И тут же испугался этого второго, сложившегося с первым отрицания. Мучился, ждал приговора. А вместе с ним ждали его и те давнишние мужики-комбайнеры, с которыми работал на целинной жатве, худые, черные от усталости, от неразберихи, от райкомовских директив и накачек, от позднего, огромного, уходящего под снег урожая. Колотились днем и ночью на мостике, ворочали штурвалы, добывая из метели пшеницу. И он, Фотиев, трясся в кабине хлебовоза, глядел, как из переднего самосвала сквозь щели льется на дорогу зерно. Страдал от бессилия, от окружавших его повсюду прорех, сквозь которые утекали человеческий труд и богатство. Теперь, в этот час, комбайнеры смотрели на него, здесь сидящего.
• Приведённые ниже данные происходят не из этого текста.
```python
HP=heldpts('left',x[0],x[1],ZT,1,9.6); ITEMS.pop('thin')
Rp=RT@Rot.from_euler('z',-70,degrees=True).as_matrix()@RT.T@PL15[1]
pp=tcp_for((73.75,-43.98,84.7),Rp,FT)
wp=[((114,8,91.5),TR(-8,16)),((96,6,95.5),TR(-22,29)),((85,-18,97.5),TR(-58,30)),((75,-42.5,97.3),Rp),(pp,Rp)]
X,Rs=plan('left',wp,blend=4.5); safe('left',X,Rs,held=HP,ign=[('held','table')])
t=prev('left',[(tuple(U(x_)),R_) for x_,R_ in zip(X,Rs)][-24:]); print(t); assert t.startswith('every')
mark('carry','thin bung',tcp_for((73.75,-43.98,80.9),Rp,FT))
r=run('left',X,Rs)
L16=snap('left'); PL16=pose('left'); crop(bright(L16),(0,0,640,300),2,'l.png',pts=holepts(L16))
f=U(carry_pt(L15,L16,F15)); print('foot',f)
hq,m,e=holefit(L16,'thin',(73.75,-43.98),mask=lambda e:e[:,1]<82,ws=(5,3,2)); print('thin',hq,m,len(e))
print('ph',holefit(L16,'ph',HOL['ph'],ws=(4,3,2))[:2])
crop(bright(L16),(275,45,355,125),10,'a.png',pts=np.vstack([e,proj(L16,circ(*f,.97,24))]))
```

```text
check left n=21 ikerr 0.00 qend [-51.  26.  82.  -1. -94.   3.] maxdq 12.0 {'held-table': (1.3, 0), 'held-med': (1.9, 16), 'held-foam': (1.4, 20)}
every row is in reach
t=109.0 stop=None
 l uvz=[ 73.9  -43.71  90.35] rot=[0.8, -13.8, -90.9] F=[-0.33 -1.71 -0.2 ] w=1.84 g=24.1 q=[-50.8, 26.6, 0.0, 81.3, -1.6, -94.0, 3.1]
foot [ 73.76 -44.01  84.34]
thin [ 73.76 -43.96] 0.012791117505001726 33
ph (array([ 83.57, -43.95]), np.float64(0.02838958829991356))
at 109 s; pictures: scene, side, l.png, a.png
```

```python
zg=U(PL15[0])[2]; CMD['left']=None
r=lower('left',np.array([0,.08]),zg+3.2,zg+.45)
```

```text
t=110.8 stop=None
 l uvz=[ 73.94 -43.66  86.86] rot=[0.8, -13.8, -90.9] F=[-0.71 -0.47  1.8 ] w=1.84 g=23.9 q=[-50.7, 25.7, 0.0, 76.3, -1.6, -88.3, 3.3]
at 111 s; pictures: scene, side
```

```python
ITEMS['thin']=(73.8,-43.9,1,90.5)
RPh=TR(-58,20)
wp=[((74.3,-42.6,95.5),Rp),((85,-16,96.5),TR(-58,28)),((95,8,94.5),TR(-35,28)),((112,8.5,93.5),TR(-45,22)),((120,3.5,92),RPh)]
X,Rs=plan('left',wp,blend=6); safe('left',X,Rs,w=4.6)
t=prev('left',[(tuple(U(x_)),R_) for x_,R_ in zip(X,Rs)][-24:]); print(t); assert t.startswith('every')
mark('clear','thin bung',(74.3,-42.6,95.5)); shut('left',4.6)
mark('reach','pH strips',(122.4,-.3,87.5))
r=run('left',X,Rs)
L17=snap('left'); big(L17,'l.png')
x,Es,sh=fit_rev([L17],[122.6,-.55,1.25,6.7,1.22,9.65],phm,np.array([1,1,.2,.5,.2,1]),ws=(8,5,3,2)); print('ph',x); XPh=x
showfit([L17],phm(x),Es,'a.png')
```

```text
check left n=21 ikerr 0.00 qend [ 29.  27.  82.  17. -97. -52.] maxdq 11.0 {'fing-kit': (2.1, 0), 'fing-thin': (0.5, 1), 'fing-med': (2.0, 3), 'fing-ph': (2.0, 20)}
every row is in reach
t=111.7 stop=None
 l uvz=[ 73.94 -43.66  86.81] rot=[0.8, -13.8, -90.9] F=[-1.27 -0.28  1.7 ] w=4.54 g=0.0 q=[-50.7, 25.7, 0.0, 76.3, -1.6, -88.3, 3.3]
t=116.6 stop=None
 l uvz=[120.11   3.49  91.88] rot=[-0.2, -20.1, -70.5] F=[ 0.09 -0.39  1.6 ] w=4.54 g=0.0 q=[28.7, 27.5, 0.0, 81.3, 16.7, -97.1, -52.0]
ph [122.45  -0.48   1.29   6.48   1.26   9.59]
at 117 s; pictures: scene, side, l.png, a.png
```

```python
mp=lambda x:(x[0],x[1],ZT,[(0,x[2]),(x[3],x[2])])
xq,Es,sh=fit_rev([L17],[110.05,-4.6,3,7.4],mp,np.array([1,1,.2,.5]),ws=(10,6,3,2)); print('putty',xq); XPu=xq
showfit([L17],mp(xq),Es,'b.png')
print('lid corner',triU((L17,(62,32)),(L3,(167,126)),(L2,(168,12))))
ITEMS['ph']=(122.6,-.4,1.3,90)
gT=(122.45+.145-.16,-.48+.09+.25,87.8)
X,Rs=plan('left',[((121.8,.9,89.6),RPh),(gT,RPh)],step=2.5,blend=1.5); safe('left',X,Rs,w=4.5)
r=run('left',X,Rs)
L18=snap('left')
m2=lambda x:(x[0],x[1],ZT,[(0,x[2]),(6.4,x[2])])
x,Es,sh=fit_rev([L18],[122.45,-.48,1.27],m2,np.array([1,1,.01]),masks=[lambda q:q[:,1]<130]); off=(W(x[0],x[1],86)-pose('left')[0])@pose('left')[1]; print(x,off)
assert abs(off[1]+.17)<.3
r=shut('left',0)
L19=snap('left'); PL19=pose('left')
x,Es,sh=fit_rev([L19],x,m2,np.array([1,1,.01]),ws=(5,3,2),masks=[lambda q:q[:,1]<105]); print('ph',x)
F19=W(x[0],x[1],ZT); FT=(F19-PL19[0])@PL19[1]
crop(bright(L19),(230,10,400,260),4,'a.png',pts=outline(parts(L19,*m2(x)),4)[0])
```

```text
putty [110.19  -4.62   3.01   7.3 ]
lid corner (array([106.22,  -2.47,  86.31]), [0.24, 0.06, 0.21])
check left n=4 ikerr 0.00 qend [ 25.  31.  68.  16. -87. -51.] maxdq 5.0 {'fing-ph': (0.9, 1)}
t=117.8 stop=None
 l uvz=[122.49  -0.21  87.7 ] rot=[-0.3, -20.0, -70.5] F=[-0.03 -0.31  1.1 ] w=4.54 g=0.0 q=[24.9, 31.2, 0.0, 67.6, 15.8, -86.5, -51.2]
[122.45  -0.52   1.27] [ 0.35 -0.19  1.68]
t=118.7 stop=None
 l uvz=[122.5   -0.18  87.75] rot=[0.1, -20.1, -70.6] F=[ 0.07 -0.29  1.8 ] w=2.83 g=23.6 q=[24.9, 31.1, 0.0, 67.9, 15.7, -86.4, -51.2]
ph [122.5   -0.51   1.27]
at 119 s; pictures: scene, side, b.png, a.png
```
— Давайте, Менько! Вас послушаем! — покровительственно, с неуловимым оттенком господства приглашал и одновременно приказывал Горностаев.
— Оригинально… Несомненно… Но, конечно, нужно еще проверять… Однако я усматриваю возможность пользы. Конечно, любая идея при встрече с реальностью искажается, деформируется. Но не следует сплеча отвергать! Нам нужны идеи! Как воздух!.. Иначе задохнемся! — И он сел, красный, задыхающийся, с выпученными глазами, похожий на глубоководную рыбу. Будто и впрямь не хватало ему здесь кислорода и он был не в своей стихии, не в своей воде.
«Друг, но робкий, слабый», — жалел и прощал его Фотиев. Помнил его утреннее появление в вагончике, его восторг, признание в любви. Не мог понять природу поразившей Менько болезни, природу его робости, страха.
Те несколько месяцев, что пришлось проработать на оборонном авиационном заводе. В просторном цеху под лучистыми перекрестьями свода стояли перехватчики. Один зарождался, сшивался из продольных и поперечных шпангоутов, был не самолетом, а набором колец и линий, контуром, намеком на самолет. Другой обрастал обшивкой, в визге алюминия, в стуке заклепочных аппаратов, с жерлами черных сопел, еще пустой, без начинки — легкая оболочка машины. Третий, утяжеленный двигателями, топливными баками, приборами, в мерцании стекол, в шевелении рулей и закрылков был самолетом. И последний, сияющий, белый, как кусок драгоценного льда, ждал, когда раскроются ворота цеха, он вырвется на свободу, и небеса, океаны, кромки континентов возьмут его к себе, впишут в грозную борьбу, развернувшуюся в мировом пространстве.